Gospel of John, chapter 4:23

In the mind of the Jewish people of Jesus’ time, the temple had come to be identified with the place where authentic worship of God took place. The average worshiper saw nothing amiss in having animals and coins set aside for sacrificial use within the temple. Jesus had a different perception of worship, however.

He identifies Himself as the temple. What Jesus did when he knocked over the money changers’ tables was to indicate a drastic shift in what it means to worship God; to be in God’s presence. Jesus replaced the temple as the focus of worship with Himself. He referred to Himself as the new temple which could not be destroyed. “Destroy this temple,” was Jesus’ answer, “and in three days I will raise it up.” Here, He was referring to the Resurrection when He would rise from the pale tomb of death in three days.

The only way we can be in relationship with God is to worship in an entirely new way. To be one with God is to be one with Jesus. The commandments, in themselves, are not the whole will of God for us. Not by the commandments alone does man worship! This is the heart of Jesus’ message. To think that the commandments alone are sufficient is to fall into the trap of the Pharisees who deluded themselves into thinking that God’s will is contained only in the observance of the law. Living only legally can lead to great acts of inhumanity. Such inhumanity led the Pharisees to condemn Jesus to death; it allowed them to have a woman caught in adultery stoned to death; it justified their practice of laying impossible burdens on the shoulders of well-meaning people, burdens which they themselves conveniently ignored. Jesus did not abrogate the commandments. Rather, He placed them in a new light. The person and example of Jesus is the new light, the true spirit of behaving. it is the new way by which we conduct ourselves as followers of Him. By following Jesus’ example, our worship is perfected in spirit and in truth.
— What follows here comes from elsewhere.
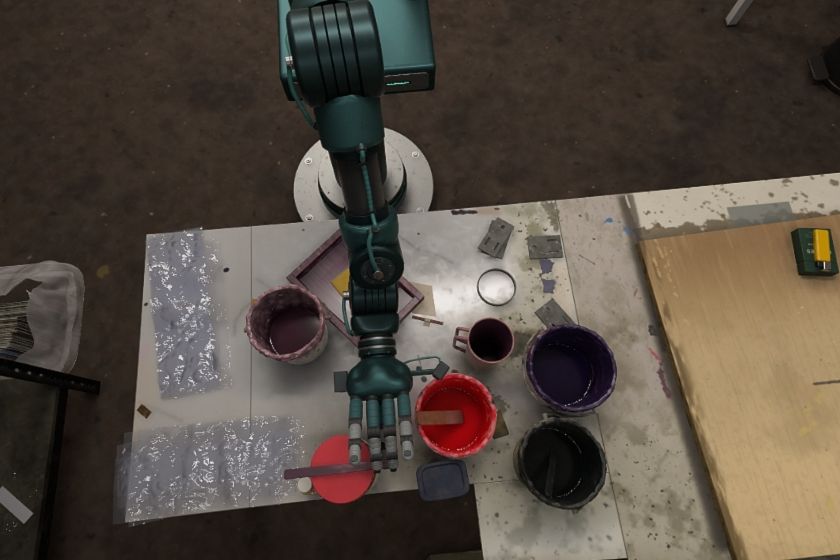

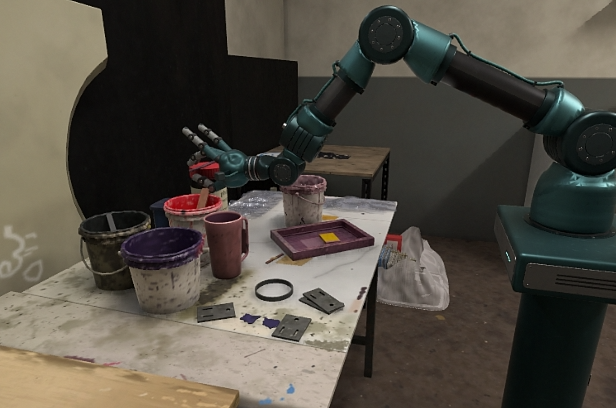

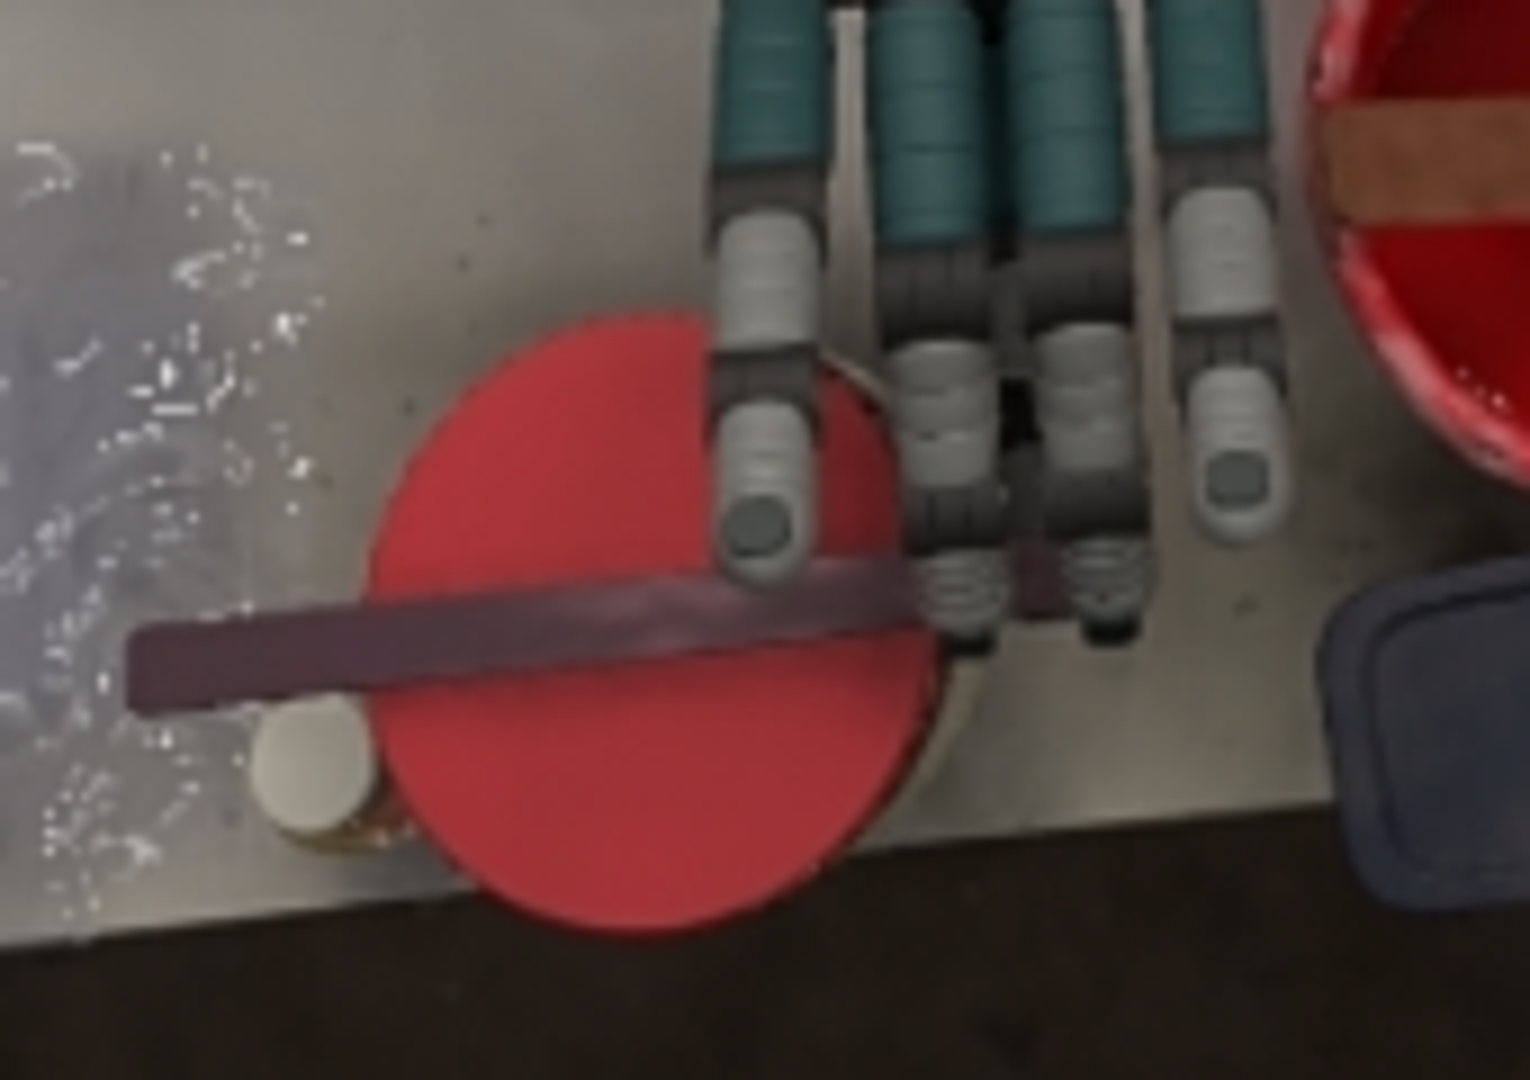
The conversation between Jesus and the Samaritan woman at the well in St. John’s gospel, chapter 4, illustrates this new kind of worship of Jesus. It is the kind of worship you carry with you wherever you go because you are the temple of the Holy Spirit ( 1 Corinthians 3: 16 ). Worship is not confined to the temple ( as the Jews maintained ) or on the mountain ( as the Samaritans maintained ). Worship is how you live. This is not to say that community worship in Church is not important. It is. But, worship in spirit and truth is worship from the heart that is turned on by the spirit and example of Jesus.

The new and authentic worship of Jesus takes place in the heart. It comes about through a change of attitude. Jesus tells us we cannot put new wine into old wine skins ( Luke 5:33-39 ). The new wine is the gospel, and the old wine skins are the old attitudes or fixed prejudices that prevent the gospel from taking root within us. By letting go of the old wine skins of anger, pride, envy, greed and different forms of human selfishness we dispose ourselves to accept the new wine of the gospel. The blessed beatitudes of humility, compassion, meekness, purity of heart, patience, peacefulness and generosity, which Jesus gave us, give witness to authentic worship in spirit and in truth. They ensure that we do the right thing in the right way whether it be in thought, word, or deed. The human mind, as Milton points out in Paradise Lost, is a strange thing for it “can make a Heaven of Hell or a Hell of Heaven.”

Jesus’ teachings and the manner in which He lived them illustrate how we can worship in spirit and truth.